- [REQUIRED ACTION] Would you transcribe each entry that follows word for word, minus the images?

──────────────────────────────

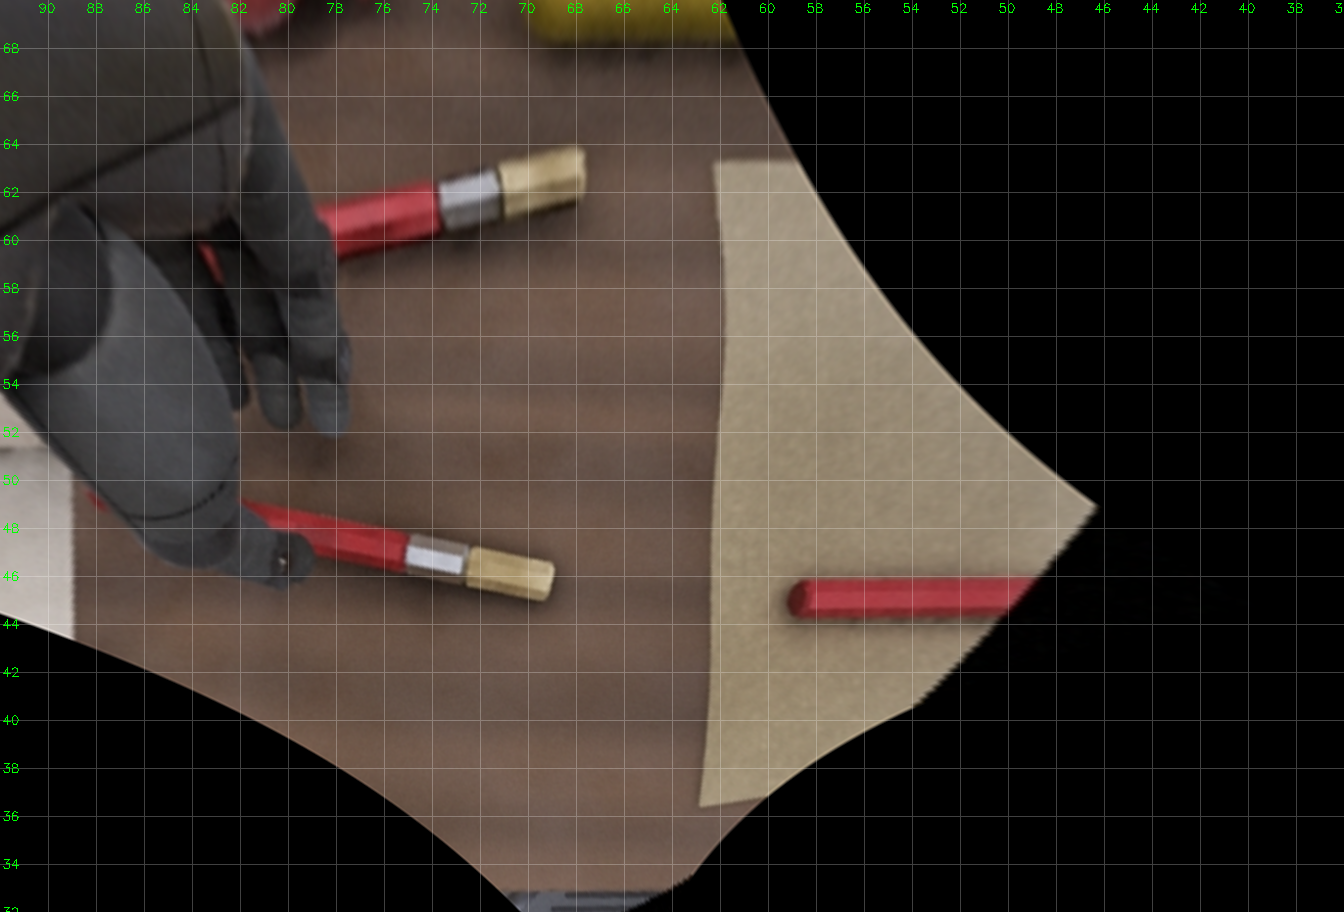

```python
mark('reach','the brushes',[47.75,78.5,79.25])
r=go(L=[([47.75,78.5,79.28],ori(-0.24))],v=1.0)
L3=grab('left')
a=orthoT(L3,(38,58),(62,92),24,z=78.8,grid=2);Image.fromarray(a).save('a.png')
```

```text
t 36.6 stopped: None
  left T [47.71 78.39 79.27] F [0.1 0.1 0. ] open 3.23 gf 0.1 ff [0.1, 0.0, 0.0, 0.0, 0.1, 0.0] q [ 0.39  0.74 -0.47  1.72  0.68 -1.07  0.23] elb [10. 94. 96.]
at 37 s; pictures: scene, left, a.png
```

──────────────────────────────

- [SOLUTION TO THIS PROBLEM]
```python
mark('reach','the brushes',[47.75,78.5,79.25])
r=go(L=[([47.75,78.5,79.28],ori(-0.24))],v=1.0)
L3=grab('left')
a=orthoT(L3,(38,58),(62,92),24,z=78.8,grid=2);Image.fromarray(a).save('a.png')
```

```text
t 36.6 stopped: None
  left T [47.71 78.39 79.27] F [0.1 0.1 0. ] open 3.23 gf 0.1 ff [0.1, 0.0, 0.0, 0.0, 0.1, 0.0] q [ 0.39  0.74 -0.47  1.72  0.68 -1.07  0.23] elb [10. 94. 96.]
at 37 s; pictures: scene, left, a.png
```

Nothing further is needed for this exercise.